I stopped what I was doing and watched her, red hands plunged in cold water, her face a stone. “Kinda hard to get pregnant when you’re sleeping in separate rooms?”
She dropped the buckets to the ground with a clatter and by the time she turned to me she was smiling again. “Oh, that’s just because Chuck snores,” she said. “It’s been keeping me up at night.” She grabbed her purse and keys, looking at the wreckage of discarded flowers strewn across the floor of her shop. “You’ll clean this up?”
Her face was strained and pale. My sister had never been good at covering her fear. “Of course. You OK?”
“Fine,” she said brightly. “I’m still young. We have plenty of time to figure it out.”
* * *
—
I spent the afternoon prepping a massive delivery of pink roses destined for a wedding that weekend, and when I got back to the house I found my sister red-eyed in the kitchen, mashing potatoes with alarming vigor. Since my return she’d been vigilant about keeping alcohol out of the house, but now an open bottle of rosé was perched at her right hand, two glasses down. Chuck was puttering around outside, grilling dinosaur-sized steaks on the barbecue. There was an electric tension in the room, a smell of blood and plastic.
I dropped onto a stool with a tube of balm and began to rub it into my chapped palms. “How’d things go today?” I asked warily, sensing already that things had not gone well.
Elli stared deeply into the bowl. “I got some test results back,” she said. She stabbed at a potato lump with the masher. “And guess what? I’m infertile. They said there’s no point in going ahead with IVF.”

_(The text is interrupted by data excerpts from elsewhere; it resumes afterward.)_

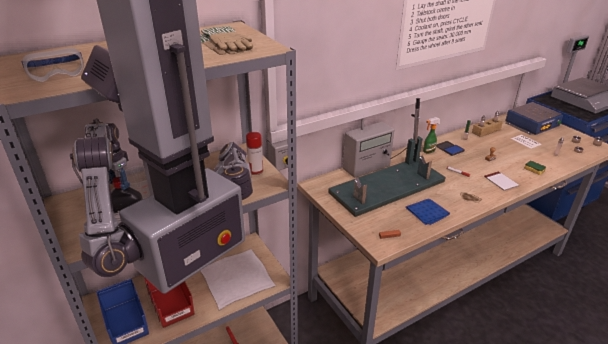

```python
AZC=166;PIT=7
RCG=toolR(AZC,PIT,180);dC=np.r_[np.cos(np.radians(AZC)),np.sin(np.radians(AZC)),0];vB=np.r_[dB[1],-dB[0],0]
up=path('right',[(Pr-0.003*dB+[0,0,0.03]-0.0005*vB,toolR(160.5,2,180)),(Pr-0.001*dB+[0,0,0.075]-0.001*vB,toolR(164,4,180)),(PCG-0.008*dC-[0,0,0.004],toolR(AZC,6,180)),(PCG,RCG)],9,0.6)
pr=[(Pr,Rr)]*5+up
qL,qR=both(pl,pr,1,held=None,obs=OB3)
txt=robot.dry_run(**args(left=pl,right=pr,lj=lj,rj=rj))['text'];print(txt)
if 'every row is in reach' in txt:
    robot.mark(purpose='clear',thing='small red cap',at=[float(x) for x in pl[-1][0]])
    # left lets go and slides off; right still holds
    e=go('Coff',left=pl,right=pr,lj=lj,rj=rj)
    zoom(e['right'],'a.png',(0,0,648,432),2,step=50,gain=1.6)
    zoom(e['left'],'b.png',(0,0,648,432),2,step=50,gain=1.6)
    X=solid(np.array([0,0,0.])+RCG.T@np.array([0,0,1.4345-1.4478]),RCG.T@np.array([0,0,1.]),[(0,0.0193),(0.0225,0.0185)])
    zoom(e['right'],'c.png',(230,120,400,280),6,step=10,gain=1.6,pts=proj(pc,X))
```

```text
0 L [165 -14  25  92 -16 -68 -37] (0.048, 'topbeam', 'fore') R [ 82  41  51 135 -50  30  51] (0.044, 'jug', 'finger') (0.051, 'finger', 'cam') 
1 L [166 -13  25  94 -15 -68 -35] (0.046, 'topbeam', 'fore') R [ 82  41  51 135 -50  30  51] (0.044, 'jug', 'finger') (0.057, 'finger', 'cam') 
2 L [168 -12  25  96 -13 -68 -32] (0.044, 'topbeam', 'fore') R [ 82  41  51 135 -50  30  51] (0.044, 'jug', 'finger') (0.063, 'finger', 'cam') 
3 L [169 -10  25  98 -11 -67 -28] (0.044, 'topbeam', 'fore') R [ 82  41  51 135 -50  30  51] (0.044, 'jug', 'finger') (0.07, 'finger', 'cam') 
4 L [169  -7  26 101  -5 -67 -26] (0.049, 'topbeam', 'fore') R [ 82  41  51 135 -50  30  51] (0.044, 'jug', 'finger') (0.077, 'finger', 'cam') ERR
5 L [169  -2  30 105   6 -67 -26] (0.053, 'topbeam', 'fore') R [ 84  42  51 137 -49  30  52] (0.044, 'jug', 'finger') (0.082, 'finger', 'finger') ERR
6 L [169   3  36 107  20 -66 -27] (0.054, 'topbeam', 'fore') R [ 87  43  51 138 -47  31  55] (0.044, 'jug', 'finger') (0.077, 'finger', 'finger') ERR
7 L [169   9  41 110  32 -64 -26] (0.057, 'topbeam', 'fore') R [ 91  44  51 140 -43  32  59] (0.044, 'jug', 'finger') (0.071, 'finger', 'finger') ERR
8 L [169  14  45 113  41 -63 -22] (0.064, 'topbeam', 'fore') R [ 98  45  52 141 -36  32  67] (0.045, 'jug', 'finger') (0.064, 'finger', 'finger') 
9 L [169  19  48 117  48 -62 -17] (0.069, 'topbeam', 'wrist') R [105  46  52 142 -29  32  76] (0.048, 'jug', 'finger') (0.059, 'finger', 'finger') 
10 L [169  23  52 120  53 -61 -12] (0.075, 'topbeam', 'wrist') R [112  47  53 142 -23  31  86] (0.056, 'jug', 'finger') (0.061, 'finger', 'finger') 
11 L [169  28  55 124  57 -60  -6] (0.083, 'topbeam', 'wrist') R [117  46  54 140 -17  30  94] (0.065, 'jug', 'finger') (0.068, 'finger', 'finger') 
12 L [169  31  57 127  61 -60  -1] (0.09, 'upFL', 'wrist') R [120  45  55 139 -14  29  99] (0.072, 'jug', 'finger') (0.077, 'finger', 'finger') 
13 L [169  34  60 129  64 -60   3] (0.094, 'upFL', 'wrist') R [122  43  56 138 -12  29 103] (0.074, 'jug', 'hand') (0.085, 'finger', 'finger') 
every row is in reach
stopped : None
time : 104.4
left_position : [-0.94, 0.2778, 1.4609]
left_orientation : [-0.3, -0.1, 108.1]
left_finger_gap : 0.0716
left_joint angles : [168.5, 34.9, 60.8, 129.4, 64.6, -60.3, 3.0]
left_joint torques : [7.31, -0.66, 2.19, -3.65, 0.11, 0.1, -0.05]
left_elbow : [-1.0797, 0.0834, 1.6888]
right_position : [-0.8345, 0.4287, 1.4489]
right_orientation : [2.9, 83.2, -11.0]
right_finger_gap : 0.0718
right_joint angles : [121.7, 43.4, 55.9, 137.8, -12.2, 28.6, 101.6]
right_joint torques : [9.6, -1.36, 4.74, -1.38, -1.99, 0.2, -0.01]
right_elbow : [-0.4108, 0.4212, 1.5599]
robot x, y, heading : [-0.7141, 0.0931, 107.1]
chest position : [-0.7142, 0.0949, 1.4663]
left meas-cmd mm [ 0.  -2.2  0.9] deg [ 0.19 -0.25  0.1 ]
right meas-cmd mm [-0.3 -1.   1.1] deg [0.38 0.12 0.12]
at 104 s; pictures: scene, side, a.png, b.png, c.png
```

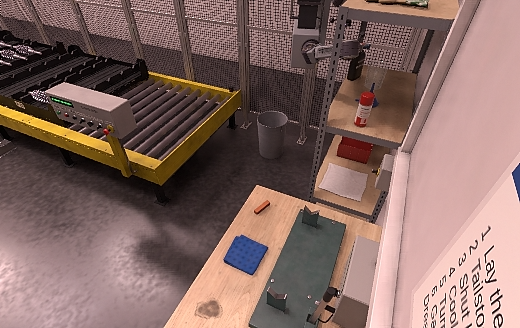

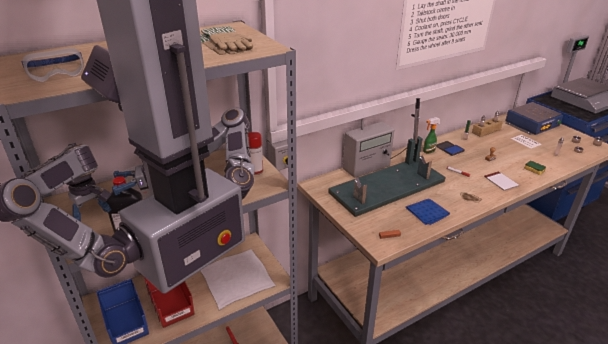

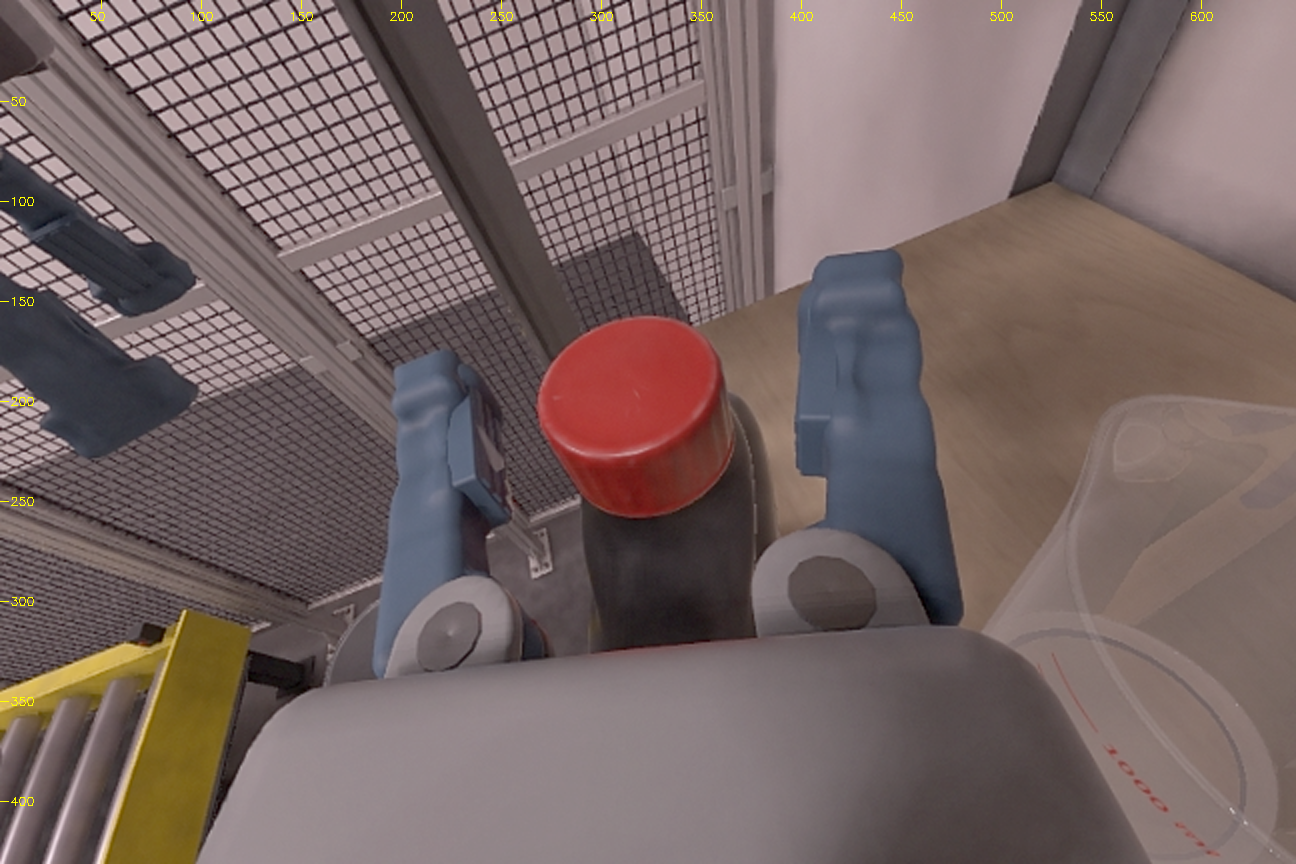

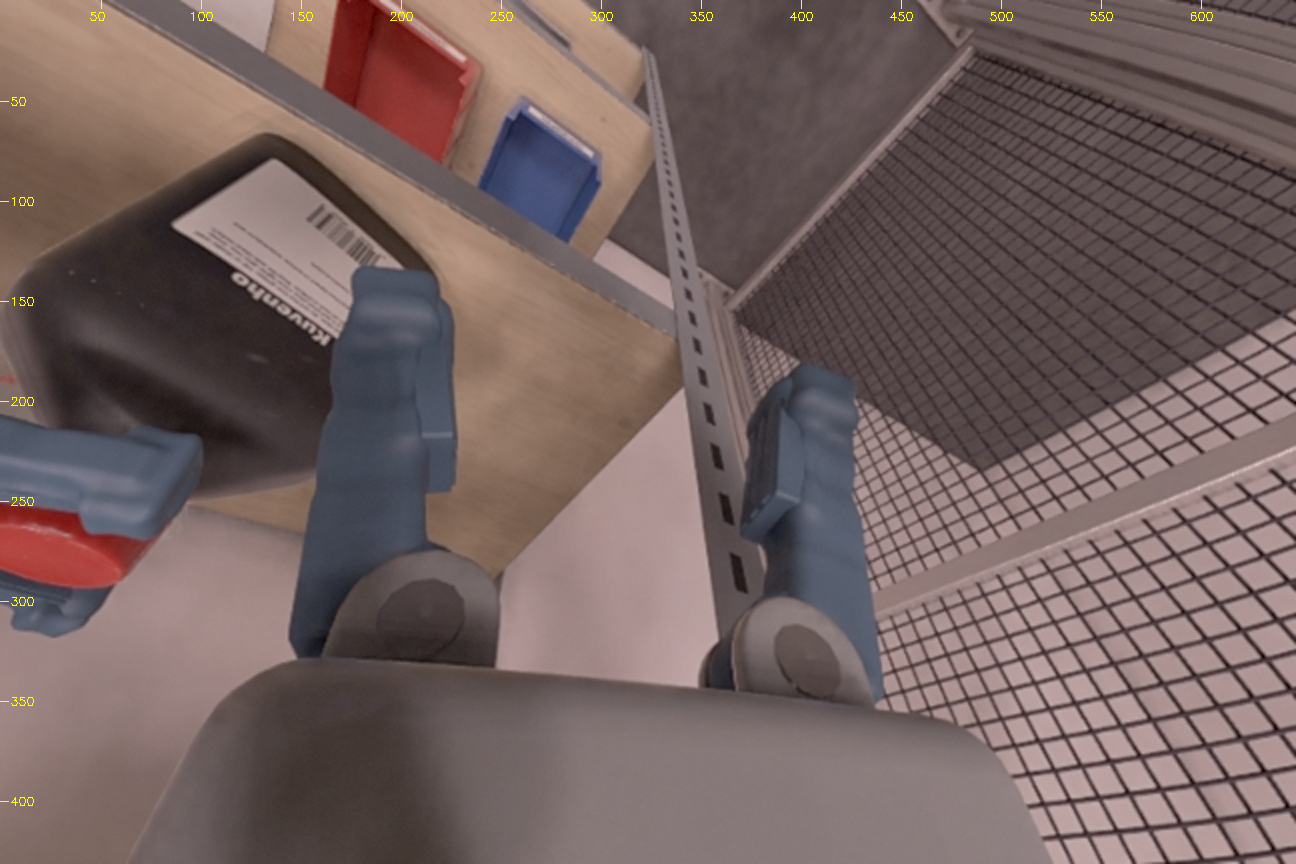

She burst into tears. I jumped up from the stool and came around the kitchen island and hugged her. She dropped the masher and it fell to the floor, splattered potato across my bare feet. Her skin under her sundress was hot, as if something had burst into flame inside her. “It’s something wrong with me,” she sobbed into my shoulder. “They called it primary ovarian insufficiency. My follicles aren’t functional. It might be genetic, they weren’t sure.”
“Oh God. I’m so sorry.”
She quivered in my arms, tense and broken. “Sam,” she moaned. “I’m never going to have a baby.”
“Of course you’ll have a baby,” I said firmly. “There’s more than one way to have a baby. You’ll adopt. Millions of people do.”
She shook her head, glanced toward the garden, and lowered her voice. “Chuck doesn’t want to look into adoption. He’s scared he won’t be able to bond with a child that didn’t come from him. Or me, for that matter. He wants a kid that’s a mix of us. He thinks it’s a biological thing, and he won’t love the child properly, you know? He says he’d rather not have a kid at all. That maybe it wouldn’t be so bad to be childless.” She was crying hard now. “IVF was my last chance.”